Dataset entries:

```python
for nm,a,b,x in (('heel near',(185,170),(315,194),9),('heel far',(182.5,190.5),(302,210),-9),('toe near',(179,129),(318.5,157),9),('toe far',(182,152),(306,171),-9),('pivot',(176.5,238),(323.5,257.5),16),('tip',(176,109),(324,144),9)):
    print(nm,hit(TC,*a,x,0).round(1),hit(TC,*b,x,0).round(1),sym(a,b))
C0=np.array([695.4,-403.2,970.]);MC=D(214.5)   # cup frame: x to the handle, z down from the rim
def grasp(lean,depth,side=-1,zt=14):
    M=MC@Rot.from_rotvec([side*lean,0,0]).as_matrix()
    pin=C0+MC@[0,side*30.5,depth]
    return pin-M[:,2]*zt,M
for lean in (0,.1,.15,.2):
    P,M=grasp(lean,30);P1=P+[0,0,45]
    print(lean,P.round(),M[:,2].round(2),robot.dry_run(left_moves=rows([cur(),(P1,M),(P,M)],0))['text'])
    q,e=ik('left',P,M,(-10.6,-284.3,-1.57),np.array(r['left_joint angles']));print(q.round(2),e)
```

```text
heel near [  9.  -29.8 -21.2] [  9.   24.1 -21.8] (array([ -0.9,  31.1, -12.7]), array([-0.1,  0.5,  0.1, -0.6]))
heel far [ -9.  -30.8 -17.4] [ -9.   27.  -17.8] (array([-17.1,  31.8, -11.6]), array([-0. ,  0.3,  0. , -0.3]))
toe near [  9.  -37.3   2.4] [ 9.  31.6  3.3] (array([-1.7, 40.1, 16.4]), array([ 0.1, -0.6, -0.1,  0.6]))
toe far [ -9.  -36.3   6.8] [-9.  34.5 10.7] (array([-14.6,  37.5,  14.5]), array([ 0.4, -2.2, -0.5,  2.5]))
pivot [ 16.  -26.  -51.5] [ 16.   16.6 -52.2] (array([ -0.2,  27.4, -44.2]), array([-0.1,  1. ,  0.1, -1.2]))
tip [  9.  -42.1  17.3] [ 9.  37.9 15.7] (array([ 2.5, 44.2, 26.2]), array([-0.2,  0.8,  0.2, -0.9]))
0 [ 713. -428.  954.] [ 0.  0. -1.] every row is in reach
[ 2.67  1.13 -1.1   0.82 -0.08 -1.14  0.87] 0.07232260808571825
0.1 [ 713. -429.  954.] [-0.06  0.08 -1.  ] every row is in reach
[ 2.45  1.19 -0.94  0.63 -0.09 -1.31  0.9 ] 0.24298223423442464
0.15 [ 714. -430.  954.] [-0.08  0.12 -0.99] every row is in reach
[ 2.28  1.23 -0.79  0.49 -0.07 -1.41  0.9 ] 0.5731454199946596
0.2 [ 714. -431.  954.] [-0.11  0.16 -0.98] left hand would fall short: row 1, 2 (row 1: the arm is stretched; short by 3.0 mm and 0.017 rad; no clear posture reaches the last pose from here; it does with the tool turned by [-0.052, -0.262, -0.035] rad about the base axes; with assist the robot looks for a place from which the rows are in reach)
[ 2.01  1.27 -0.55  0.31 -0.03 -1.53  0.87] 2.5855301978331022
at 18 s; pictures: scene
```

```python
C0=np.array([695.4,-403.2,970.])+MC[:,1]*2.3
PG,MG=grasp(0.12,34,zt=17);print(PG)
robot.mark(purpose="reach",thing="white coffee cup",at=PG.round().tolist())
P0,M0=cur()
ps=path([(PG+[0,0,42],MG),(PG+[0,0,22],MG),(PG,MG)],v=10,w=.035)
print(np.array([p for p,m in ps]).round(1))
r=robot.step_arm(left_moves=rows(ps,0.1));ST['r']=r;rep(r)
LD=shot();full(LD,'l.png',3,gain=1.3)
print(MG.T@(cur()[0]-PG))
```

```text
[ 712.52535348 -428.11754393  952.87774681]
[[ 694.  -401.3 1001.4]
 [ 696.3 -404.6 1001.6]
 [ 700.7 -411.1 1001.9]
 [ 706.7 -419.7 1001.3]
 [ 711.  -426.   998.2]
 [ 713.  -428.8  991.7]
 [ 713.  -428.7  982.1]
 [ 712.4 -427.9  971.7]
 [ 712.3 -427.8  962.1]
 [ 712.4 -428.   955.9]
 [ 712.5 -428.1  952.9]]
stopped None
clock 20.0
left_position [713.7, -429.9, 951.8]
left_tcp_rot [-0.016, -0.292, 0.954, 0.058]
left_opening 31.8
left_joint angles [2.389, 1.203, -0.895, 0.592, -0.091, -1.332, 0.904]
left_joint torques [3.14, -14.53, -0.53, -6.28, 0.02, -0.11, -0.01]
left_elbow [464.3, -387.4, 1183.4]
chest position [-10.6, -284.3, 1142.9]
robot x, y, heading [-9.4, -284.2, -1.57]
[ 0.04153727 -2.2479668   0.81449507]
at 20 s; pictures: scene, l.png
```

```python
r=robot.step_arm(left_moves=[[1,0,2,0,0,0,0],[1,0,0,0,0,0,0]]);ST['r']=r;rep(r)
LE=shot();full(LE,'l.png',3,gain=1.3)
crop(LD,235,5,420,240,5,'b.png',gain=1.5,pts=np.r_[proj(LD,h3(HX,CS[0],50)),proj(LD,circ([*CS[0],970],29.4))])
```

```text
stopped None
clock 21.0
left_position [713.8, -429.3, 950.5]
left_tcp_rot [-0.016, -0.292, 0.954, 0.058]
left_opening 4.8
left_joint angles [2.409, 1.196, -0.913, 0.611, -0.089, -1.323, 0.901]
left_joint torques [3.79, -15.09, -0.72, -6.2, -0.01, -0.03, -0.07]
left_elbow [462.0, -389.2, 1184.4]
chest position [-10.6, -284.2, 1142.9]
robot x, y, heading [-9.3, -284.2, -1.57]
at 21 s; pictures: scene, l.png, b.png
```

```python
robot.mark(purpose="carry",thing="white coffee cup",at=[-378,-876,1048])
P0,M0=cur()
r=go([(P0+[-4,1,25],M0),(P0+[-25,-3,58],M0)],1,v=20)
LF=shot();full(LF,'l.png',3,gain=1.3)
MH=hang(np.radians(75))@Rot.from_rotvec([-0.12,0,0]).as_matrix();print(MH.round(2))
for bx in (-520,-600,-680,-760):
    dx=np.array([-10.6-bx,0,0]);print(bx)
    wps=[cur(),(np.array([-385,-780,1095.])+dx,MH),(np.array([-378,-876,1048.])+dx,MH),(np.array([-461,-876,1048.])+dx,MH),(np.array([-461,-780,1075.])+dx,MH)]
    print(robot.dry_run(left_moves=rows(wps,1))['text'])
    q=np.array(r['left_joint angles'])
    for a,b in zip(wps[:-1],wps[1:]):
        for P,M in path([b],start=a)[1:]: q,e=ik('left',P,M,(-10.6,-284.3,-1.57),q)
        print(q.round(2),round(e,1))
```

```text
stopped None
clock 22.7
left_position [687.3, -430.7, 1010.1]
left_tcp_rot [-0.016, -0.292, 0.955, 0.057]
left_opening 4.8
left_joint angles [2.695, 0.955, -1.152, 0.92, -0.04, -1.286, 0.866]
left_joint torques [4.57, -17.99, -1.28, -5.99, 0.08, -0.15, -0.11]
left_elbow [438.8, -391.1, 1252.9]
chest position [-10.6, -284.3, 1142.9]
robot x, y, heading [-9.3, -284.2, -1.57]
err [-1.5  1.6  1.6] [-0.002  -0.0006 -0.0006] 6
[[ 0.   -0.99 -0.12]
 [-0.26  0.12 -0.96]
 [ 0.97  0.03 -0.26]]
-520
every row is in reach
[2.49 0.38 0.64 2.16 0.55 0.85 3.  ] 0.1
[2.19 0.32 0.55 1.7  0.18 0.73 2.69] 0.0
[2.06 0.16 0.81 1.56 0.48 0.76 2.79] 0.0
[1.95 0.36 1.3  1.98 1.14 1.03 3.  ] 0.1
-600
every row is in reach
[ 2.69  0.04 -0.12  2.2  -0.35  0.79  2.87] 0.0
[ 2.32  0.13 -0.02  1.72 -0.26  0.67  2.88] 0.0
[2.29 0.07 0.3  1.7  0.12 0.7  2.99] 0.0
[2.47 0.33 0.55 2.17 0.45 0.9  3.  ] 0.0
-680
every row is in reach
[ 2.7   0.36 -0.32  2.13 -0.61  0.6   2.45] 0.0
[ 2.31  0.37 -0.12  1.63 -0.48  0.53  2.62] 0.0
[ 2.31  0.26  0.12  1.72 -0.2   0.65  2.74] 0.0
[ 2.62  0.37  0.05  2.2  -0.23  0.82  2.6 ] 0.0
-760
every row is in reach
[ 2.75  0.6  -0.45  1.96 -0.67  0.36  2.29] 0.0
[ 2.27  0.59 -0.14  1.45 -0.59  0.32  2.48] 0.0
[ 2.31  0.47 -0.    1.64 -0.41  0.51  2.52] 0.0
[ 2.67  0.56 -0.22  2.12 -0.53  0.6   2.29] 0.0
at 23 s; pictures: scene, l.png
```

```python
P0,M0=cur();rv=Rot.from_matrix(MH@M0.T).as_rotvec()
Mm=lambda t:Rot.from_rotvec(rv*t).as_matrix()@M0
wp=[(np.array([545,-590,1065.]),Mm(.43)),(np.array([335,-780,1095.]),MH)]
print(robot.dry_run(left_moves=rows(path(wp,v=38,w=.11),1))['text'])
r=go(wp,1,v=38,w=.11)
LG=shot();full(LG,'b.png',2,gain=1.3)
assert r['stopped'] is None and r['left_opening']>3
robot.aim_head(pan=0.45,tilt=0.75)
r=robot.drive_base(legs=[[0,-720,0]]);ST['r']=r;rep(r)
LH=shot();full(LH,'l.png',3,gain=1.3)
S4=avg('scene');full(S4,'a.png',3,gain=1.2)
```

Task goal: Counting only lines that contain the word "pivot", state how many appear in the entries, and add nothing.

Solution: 2